Danny and I were the first ones to plan a visit. To get there from his house in Anchorage, where I’d been staying for a couple of months, we ended up flying into Seattle and then transferring planes to Ketchikan, a town with an airport that happens to be on a different island than the town itself. We collected our bags and then dragged them down a long ramp toward a ferry dock. After crossing to Ketchikan, we dragged the bags up another ramp and waited in the rain for a cab. Since this was our only chance to stock up on provisions, we made the rounds to the grocery, hardware, and sporting-goods stores. By then it was too late to get a float plane, so we booked a hotel and caught a shuttle to the docks at dawn. There we loaded our supplies into the plane and flew over Clarence Strait toward the jagged and serpentine coastline of Prince of Wales Island, a landmass half the size of Hawaii’s Big Island but with three times as much coastline.

Danny and I will forever remember the month that followed as the summer of trash. When we climbed off the float plane to behold our new treasure, we were greeted by a two-acre parcel of garbage to which we now held the deed. There were steel barrels of chemicals such as kerosene, water sealer, and gear oil made useless by the intrusion of rainwater that had dripped through rust-perforated lids. Dozens of empty barrels, concealed beneath layers of moss, gave the landscape a bumpy look that reminded me of a rash. Elsewhere we found styrofoam blocks as big as bathtubs, a mound of fiberglass insulation the size of a car, enough rotted lumber to build a rotted house, and what would eventually turn out to be 150 gallons of crushed beer cans. Two sheds made of plastic sheeting had simply collapsed over time, burying piles of junked fishing gear, inoperable chainsaws, rusted hardware, busted-up shrimp and crab traps, and coils of cracked plastic hose. When we opened an outhouse toward the back of the property, near the national-forest border, we found that both the hole and the structure had been filled with household garbage.

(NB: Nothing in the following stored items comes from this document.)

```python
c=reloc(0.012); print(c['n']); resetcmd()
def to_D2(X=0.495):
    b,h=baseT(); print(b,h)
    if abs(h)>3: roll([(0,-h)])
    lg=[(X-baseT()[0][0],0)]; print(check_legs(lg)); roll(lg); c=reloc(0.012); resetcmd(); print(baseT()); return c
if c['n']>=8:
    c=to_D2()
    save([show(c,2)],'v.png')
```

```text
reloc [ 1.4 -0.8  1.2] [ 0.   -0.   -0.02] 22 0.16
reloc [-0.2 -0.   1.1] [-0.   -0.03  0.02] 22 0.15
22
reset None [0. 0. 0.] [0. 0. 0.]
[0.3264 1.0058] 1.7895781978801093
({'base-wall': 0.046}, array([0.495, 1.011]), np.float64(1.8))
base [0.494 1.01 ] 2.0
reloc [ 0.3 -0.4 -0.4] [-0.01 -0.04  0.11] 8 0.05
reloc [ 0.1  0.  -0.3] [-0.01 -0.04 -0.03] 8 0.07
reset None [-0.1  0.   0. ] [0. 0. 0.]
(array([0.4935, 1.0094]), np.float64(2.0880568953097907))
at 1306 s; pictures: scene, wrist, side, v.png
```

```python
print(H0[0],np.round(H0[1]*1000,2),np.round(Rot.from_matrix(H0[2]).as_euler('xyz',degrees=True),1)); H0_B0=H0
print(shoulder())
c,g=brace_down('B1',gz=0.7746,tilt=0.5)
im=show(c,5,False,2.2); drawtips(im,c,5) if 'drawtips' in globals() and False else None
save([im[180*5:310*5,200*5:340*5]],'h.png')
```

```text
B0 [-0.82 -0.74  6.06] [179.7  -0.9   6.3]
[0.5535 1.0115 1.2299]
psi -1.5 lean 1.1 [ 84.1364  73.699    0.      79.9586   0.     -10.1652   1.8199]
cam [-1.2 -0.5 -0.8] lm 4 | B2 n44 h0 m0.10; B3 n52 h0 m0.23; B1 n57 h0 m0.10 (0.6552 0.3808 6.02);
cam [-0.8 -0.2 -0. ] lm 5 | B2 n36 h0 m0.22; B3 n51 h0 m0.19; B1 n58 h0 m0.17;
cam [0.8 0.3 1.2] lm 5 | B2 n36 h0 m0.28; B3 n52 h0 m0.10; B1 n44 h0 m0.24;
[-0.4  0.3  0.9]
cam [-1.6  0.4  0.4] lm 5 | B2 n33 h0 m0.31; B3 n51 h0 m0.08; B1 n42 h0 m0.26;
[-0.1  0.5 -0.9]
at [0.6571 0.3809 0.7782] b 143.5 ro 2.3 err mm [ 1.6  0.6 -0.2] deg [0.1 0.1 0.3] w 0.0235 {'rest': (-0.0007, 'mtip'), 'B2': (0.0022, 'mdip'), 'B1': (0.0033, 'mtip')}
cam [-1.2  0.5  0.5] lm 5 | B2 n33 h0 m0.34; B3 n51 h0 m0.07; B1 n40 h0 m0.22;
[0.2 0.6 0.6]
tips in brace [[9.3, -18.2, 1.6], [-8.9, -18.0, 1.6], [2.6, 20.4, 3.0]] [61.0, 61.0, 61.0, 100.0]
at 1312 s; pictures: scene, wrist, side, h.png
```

The only thing more staggering than the volume and variety of the trash was the fact that it had all come in on boats and planes, presumably over the course of many decades. There was no economically feasible way for us to get it out of there and into a landfill, so we did the only thing that made sense. In a weird moment of clairvoyance, I had packed along my flame-retardant military flight suit, and this became my uniform for the next month as Danny and I built infernos of burning trash with smoke plumes rivaling those seen on news broadcasts dispatched from Kabul.